フォンディュ相変わらずの人気にてしかも外にて爽やかな気分のもとに人の食を眺めるも愉快。夕刻ハイティーも定番となる。近頃仕入れし新しき葉にて試飲する。飲んだ瞬間に脳髄の真を刺激される感あり。その力強さに驚く。その後ミルクを添えて飲むこと数回。ミルクが程よくお茶のとげのある所を包み込み「これがあれか!」にわかには信じられないほどの化け様。上等のクラレットのワインを飲むがごとき感あり。食にては地味なイギリスの名が紅茶にてその誉れを輝かす所以を信ずるに足るを知る、誠に有意義な日であった。しかも本日のスコーンの出来具合は誠によかった。粉の風味、焼き上がりの色、口に入れたときに広がり行く香り。その後に飲むミルクティーの高貴なる香りとの融合。このスコーンに其れを受けるこのミルクティー、役者はそろった。その感想をありていに料理人に述べれども我料理人「何をいまさら!我技量の深遠なるを己は今にして知りおったか!お主もタワケノ者よ!」とでも言いたき素振りにてにてちらりと目を合わせ忙しく料理を拵えているばかりであった。最近は乏しい棚の中より「シャンベルタン」が出てきた。然る所より戴きて忘れていたものである。その相棒の食材を考えるのに頭を悩ます今日この頃なり。

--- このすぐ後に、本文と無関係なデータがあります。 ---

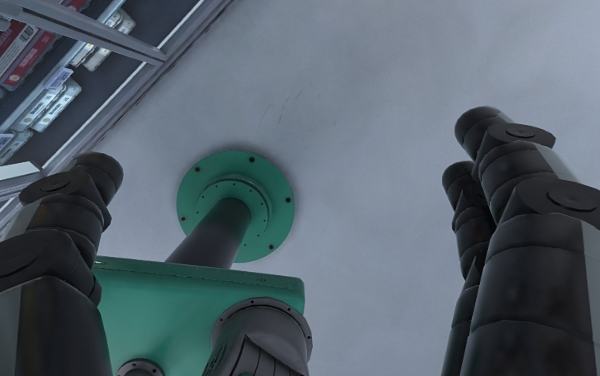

「紅葉する老年」と云う言葉が好き。老年期、戸惑うことばかり。孫の名前がとっさに出てこない!愛用するお店の名前も失念!探し物で、部屋に入ったら、目的を失念!と、悩ましいこの頃なのであります。一方、巷では、「人生100歳時代」と言うフレーズを耳にします。「そんな事は学校では教わりませんでした」などと、愚痴めいたことを言っても仕方がない・・・・。
後26年でそこに到達してしまう!店で立ち働いていると、「よく頑張ってますねぇ!」と、人様に褒められる事もある。こういう時は、気分爽快、元気が出るのであります。これはそんな老輩の日々を綴るものです。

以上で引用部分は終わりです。